Anzi, sembra quasi – e qualcuno persino lo teorizza – che dire “ti amo” sia tradire la potenza d’amore che non abbisogna di traduzioni verbali esplicative.
Che sia più intellettualmente chic astenersi da espressioni inflazionate, buone piuttosto per canzoni e riduzionismi emotivi?
Però, così, magari compare anche qualche dubbio in chi molto afferma di sentirsi amato, e amata, ma mai si sente dire d’esser tale (e ne soffre).
Forse, in questa estate, con i 40 gradi battenti, continui e addirittura spesso superati, l’amore fatto parole rischia di aumentare ancor più la temperatura percepita e, dunque, il refrigerio del risparmio d’energia è comunque causa importante di silenzio. Ma rischia d’essere una comoda scusa.
Insomma: dire “ti amo” bisogna, costi quel che costi, oppure no?
Probabilmente dipende molto dal contenuto di quelle due parole. Che significa “ti amo”?
Qui, in effetti, la faccenda si complica ed anche se la cosa viene detta – la Cosa, sì -, il suo senso permane misterioso.
Si può spiegare l’amore?
Esiste di certo la possibilità che il silenzio pronunzi un “ti amo” chiarissimo eppure non verbale.
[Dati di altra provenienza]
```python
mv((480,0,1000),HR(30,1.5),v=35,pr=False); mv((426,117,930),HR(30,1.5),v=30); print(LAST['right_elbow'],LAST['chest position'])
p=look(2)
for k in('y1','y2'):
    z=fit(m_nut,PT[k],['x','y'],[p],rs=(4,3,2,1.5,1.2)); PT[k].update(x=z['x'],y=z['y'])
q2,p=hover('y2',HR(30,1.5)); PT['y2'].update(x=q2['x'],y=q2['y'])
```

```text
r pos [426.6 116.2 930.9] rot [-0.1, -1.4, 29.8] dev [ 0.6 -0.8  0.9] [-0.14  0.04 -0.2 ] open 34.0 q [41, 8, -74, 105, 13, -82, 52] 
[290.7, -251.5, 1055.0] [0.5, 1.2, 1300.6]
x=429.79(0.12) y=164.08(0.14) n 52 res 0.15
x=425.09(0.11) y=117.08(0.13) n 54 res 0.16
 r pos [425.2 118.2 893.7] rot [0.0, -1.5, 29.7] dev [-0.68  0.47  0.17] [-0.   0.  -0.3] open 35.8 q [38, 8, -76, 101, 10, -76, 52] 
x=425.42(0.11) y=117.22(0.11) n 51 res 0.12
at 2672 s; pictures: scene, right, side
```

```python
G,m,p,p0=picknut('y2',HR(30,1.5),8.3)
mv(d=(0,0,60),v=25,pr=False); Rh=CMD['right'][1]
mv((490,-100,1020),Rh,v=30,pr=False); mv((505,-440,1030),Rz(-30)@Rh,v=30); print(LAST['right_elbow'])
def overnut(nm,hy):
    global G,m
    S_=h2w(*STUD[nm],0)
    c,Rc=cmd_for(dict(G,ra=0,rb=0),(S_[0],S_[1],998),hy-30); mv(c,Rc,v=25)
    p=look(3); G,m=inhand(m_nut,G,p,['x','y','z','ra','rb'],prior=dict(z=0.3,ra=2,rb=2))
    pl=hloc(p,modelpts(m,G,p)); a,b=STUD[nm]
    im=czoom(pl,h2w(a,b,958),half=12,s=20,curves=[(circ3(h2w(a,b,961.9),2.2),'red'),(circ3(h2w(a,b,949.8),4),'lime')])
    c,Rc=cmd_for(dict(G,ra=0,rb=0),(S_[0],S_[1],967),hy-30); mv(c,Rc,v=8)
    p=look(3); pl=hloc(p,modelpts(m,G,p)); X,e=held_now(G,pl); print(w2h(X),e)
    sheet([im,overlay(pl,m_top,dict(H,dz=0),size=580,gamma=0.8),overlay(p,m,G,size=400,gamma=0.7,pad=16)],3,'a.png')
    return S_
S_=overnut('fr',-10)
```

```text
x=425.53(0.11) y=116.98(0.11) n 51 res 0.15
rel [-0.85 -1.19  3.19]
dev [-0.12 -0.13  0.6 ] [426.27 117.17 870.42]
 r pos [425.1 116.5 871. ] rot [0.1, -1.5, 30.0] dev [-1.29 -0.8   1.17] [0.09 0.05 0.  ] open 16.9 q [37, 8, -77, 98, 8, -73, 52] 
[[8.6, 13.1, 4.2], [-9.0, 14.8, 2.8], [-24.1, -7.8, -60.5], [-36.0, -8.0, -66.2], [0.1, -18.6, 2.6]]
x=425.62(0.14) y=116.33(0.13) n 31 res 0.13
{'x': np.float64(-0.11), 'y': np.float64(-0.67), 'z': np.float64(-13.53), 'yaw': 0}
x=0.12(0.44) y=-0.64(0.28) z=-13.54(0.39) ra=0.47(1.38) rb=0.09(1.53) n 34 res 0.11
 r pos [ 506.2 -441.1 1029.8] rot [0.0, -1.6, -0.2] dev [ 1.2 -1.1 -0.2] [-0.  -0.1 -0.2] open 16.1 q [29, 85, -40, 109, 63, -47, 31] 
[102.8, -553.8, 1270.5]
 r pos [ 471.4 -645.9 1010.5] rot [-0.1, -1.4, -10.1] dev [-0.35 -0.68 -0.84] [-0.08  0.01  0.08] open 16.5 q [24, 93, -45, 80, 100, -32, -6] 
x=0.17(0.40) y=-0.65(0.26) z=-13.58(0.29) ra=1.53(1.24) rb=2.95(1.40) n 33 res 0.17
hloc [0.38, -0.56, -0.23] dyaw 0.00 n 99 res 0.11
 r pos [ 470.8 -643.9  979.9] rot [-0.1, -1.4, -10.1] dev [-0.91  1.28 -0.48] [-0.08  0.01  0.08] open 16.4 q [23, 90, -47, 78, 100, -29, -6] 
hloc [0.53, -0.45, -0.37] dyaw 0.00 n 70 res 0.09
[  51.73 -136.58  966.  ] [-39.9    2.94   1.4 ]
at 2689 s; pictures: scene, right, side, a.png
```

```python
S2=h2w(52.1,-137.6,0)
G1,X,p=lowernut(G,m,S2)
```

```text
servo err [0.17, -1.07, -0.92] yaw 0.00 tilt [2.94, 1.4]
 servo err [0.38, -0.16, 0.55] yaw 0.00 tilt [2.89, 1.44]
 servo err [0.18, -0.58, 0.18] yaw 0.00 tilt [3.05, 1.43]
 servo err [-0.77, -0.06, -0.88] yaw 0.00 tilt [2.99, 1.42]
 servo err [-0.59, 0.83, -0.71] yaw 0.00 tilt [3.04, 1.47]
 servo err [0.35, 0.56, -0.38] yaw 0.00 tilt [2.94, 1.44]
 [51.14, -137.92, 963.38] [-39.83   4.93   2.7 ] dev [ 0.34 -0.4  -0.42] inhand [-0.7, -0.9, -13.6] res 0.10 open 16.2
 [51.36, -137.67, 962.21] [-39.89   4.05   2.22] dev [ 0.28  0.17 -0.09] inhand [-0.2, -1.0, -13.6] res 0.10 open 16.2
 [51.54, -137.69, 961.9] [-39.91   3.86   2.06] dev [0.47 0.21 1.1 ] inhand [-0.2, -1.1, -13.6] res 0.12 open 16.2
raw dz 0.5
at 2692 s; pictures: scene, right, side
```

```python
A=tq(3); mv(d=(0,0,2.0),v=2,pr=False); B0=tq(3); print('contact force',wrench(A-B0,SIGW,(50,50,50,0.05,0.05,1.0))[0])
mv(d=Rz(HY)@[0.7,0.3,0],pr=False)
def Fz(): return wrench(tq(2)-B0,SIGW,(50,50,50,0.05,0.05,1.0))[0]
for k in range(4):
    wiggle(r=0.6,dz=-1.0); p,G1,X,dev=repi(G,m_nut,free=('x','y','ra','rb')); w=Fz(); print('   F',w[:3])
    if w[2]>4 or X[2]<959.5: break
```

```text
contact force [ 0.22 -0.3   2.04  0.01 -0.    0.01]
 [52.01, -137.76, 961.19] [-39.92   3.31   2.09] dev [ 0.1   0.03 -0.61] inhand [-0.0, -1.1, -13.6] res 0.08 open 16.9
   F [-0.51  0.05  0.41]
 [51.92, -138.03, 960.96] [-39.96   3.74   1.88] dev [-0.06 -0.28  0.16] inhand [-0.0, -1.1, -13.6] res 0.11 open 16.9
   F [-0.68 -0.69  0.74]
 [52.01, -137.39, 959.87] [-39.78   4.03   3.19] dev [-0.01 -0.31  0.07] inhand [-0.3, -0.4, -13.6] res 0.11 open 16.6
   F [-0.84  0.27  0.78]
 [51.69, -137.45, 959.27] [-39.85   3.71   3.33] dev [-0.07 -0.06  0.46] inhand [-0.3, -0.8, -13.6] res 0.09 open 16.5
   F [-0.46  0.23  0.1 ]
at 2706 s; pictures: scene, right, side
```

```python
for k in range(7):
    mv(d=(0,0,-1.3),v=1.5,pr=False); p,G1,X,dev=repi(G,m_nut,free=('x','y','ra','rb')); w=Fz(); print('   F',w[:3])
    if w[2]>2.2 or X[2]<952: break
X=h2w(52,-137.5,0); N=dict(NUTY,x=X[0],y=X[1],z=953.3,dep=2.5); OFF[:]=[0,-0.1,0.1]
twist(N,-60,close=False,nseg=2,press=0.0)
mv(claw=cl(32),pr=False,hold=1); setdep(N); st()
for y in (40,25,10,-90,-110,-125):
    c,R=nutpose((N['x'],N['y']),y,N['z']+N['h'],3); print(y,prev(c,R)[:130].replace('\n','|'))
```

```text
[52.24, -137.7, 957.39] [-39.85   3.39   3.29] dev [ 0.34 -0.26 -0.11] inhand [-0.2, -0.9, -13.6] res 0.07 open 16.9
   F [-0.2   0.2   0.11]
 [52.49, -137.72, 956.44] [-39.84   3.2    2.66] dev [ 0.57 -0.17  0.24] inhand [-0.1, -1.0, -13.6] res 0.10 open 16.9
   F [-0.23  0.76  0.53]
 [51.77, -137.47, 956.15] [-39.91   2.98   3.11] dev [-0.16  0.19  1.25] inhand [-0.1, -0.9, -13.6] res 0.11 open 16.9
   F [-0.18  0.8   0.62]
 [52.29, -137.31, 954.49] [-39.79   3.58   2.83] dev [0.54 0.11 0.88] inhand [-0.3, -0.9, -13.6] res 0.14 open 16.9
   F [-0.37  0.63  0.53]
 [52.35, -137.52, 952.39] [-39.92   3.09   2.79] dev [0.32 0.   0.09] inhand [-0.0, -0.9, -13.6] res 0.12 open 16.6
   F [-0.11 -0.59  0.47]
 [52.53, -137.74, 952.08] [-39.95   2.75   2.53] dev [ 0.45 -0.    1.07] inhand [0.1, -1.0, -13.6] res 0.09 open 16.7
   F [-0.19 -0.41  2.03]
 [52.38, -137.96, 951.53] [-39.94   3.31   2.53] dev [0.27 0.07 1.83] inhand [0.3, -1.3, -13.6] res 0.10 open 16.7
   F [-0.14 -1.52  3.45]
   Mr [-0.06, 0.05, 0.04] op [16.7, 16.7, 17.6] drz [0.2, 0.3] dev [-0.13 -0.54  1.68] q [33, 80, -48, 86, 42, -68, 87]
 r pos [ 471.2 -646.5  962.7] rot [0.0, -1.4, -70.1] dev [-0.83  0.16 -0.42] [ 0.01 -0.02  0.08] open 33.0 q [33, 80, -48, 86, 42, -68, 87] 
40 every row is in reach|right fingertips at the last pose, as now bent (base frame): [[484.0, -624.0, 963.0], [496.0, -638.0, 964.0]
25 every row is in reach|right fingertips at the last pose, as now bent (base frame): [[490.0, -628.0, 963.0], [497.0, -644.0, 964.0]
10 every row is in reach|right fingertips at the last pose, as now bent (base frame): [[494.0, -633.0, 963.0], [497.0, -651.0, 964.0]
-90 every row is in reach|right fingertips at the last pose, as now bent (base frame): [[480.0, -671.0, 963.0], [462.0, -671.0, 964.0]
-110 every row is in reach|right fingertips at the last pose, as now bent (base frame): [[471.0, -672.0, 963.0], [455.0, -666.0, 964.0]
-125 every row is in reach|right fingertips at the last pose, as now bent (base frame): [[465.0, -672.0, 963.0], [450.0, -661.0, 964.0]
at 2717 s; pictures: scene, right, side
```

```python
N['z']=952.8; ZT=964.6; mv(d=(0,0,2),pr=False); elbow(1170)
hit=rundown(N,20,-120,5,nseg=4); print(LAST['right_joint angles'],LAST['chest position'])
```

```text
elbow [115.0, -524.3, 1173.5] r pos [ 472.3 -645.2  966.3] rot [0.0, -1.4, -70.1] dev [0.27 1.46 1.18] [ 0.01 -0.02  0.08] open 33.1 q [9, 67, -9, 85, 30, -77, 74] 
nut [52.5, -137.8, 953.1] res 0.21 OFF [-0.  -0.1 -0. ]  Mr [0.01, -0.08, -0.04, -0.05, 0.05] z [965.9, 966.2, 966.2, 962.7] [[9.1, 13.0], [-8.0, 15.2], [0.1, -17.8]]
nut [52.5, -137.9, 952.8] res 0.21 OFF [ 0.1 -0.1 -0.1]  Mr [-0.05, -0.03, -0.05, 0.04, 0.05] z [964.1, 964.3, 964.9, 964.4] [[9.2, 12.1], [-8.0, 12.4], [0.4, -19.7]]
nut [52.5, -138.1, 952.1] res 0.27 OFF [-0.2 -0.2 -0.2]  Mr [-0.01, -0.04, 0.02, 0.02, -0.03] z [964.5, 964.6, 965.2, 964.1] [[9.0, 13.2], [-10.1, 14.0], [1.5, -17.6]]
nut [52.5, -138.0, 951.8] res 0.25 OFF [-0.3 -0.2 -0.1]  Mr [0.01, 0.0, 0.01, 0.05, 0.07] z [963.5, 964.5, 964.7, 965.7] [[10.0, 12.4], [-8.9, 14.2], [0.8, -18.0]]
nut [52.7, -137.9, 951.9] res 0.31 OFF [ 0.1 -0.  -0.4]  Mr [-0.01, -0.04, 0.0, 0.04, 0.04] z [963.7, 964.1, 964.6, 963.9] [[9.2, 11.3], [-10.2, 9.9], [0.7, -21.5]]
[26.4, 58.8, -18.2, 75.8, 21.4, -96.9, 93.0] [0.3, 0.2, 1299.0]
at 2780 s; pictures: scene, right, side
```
Ma il problema allora è un altro. Quel problema dei problemi stupendamente enucleato dal Poeta: “amor ch’a nullo amato amar perdona”.
Chi viene toccato dall’amore, quand’anche non corrisposto, è impossibile che ne resti indenne. E se anche non compare parola, l’imbarazzo occupa il silenzio.
Che fare davanti ad un “ti amo” pronunciato? E che fare davanti ad un “ti amo” non pronunciato?
“Amor ch’a nullo amato amar perdona” saprà suggerire che fare, basterà lasciarsi guidare, basterà restare accoglienti davanti alla forza della sua docenza.
L’amore non è questione metafisica, di retta dottrina, di “ortodossia”, ma è questione di gesti, di ortoprassi dunque e piuttosto, di sguardi, di sorrisi, anche di silenzi, appunto, ed anche di parole, spesso esitanti perché folli, esagerate, persino sconvenienti, ma mai – mai – violente.
Non riuscire a dire «ti amo» può essere un’omissione violenta di cui pentirsi anche molto amaramente.
Oppure può essere promessa di futuro appuntamento, magari in autunno, quando il calore sorgerà da dentro e non, meteorologicamente, da fuori, bloccando ogni parola.
Infatti d’estate, a Trieste, la Bora non c’è.
Attende che scenda la temperatura per lasciar parlare l’amore.
Ed il suo linguaggio resta intraducibile ed allo stesso tempo necessario. Ossigeno per le nostre vite.
Buona domenica.
Buona settimana.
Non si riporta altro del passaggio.